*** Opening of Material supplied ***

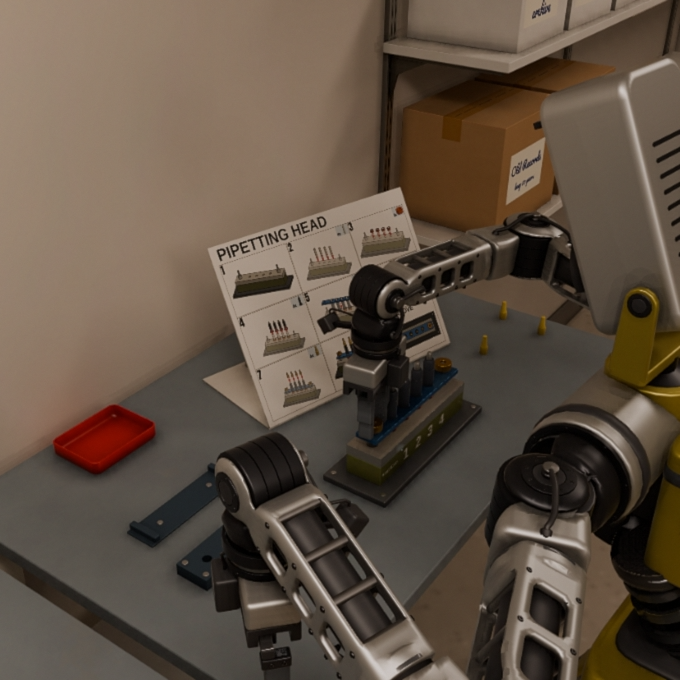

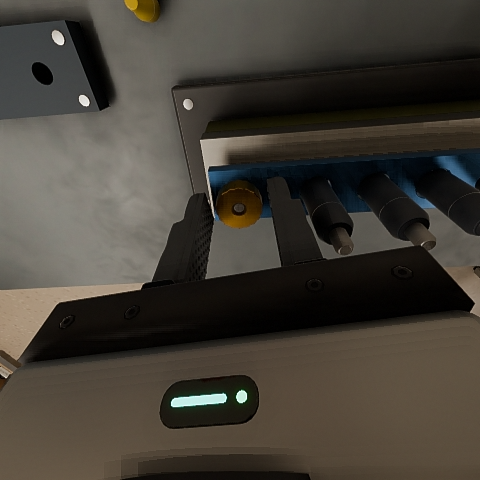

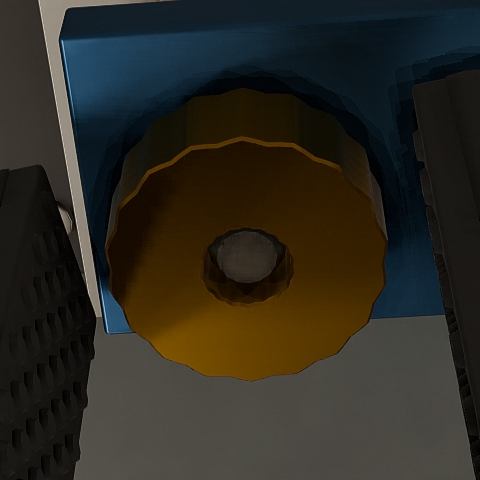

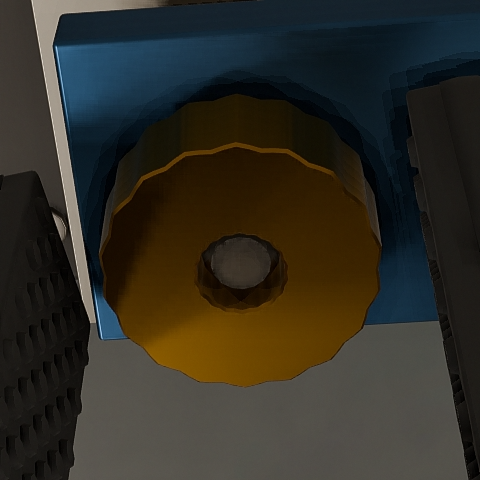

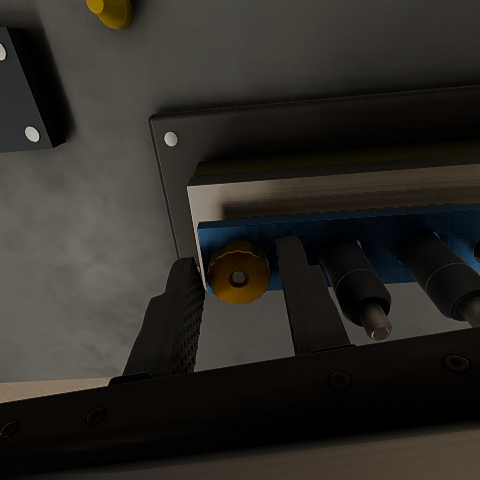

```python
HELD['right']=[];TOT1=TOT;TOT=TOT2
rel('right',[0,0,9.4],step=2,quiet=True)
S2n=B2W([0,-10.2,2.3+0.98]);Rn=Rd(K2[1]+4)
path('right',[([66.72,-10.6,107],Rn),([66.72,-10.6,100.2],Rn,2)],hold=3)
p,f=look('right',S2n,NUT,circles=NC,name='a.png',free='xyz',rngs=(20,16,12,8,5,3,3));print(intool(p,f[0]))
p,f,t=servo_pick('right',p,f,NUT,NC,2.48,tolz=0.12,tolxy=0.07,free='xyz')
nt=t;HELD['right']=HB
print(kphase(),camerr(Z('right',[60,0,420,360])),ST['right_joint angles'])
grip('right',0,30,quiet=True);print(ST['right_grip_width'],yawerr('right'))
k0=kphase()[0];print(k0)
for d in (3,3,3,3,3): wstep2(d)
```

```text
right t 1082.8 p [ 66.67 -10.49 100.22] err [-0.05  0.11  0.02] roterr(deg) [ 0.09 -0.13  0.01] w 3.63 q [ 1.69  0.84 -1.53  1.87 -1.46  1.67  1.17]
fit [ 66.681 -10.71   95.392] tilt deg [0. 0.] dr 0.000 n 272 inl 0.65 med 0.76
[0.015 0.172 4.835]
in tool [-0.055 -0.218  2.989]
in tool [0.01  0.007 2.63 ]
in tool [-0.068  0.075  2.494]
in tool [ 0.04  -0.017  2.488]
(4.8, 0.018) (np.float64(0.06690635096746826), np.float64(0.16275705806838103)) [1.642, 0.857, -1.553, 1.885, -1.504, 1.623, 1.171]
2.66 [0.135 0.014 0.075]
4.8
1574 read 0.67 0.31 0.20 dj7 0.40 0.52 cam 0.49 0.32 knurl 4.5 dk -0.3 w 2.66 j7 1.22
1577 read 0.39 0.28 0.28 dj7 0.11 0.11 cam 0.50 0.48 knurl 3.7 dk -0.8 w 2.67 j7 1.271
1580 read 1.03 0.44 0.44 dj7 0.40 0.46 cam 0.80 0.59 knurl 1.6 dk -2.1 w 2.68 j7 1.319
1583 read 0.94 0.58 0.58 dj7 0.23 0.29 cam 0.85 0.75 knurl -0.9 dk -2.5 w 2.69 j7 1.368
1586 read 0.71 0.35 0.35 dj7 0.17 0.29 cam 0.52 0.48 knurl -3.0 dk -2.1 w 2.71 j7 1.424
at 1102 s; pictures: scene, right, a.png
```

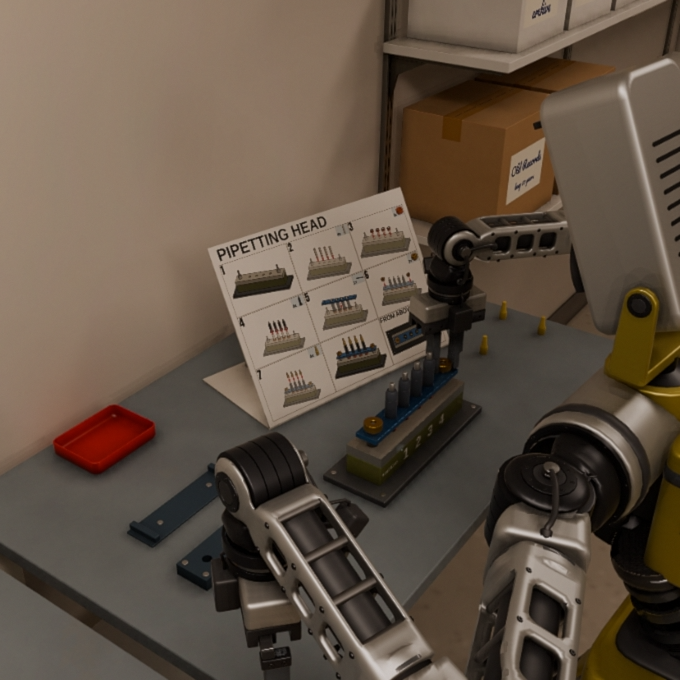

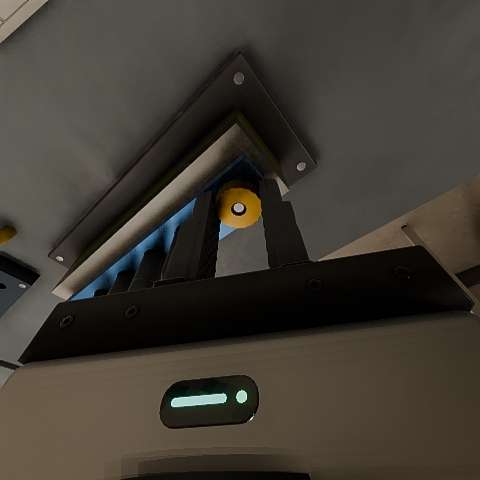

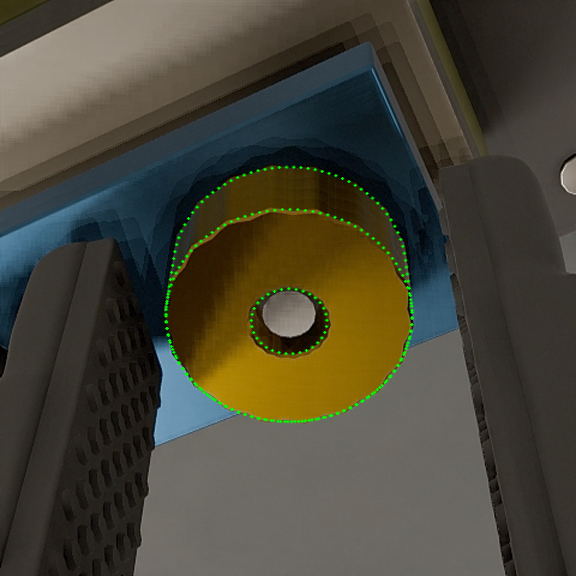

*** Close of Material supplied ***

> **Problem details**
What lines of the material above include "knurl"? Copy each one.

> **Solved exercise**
1574 read 0.67 0.31 0.20 dj7 0.40 0.52 cam 0.49 0.32 knurl 4.5 dk -0.3 w 2.66 j7 1.22
1577 read 0.39 0.28 0.28 dj7 0.11 0.11 cam 0.50 0.48 knurl 3.7 dk -0.8 w 2.67 j7 1.271
1580 read 1.03 0.44 0.44 dj7 0.40 0.46 cam 0.80 0.59 knurl 1.6 dk -2.1 w 2.68 j7 1.319
1583 read 0.94 0.58 0.58 dj7 0.23 0.29 cam 0.85 0.75 knurl -0.9 dk -2.5 w 2.69 j7 1.368
1586 read 0.71 0.35 0.35 dj7 0.17 0.29 cam 0.52 0.48 knurl -3.0 dk -2.1 w 2.71 j7 1.424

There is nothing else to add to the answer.